Dorian lifted his eyes and perceived that a very coarse strip of red rag, possibly collected from a dust bin, had been tied round the wooden sign-post by way of a red flag of revolution.

“Not what ladies call chiffon?” inquired the Captain with anxiety. “Well, anyhow, it is what chiffoniers call it. But as I’m going to call on a lady shortly, I’ll try to remember the distinction.”

“Is your shopping over, may I ask?” asked Mr. Wimpole.

“All but one thing,” answered the other. “I must find a music shop–you know what I mean. Place where they sell pianos and things of that sort.”

“Look here,” said Dorian, “this cheese is pretty heavy as it is. Have I got to carry a piano, too?”

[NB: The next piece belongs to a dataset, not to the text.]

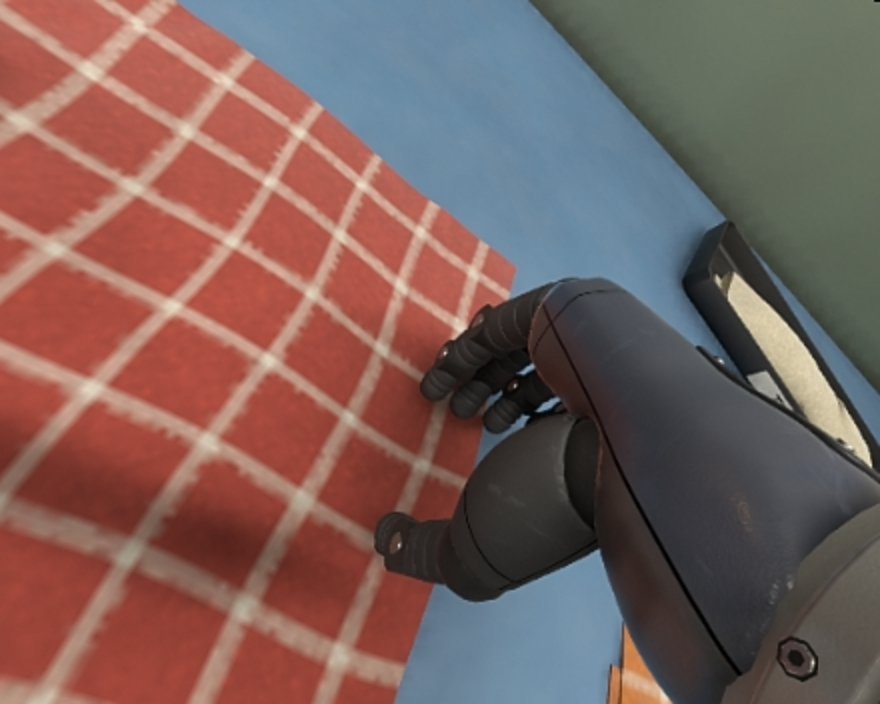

“You misunderstand me,” said the Captain, calmly. And as he had never thought of music shops until his eye had caught one an instant before, he darted into the doorway. Returning almost immediately with a long parcel under his arm, he resumed the conversation.

“Did you go anywhere else,” asked Dorian, “except to shops?”

“Anywhere else!” cried Patrick, indignantly, “haven’t you got any country cousins? Of course we went to all the right places. We went to the Houses of Parliament. But Parliament isn’t sitting; so there are no eggs of the quality suitable for elections. We went to the Tower of London–you can’t tire country cousins like us. We took away some curiosities of steel and iron. We even took away the halberds from the Beef-eaters. We pointed out that for the purpose of eating beef (their only avowed public object) knives and forks had always been found more convenient. To tell the truth, they seemed rather relieved to be relieved of them.”

“And may I ask,” said the other with a smile, “where you are off to now?”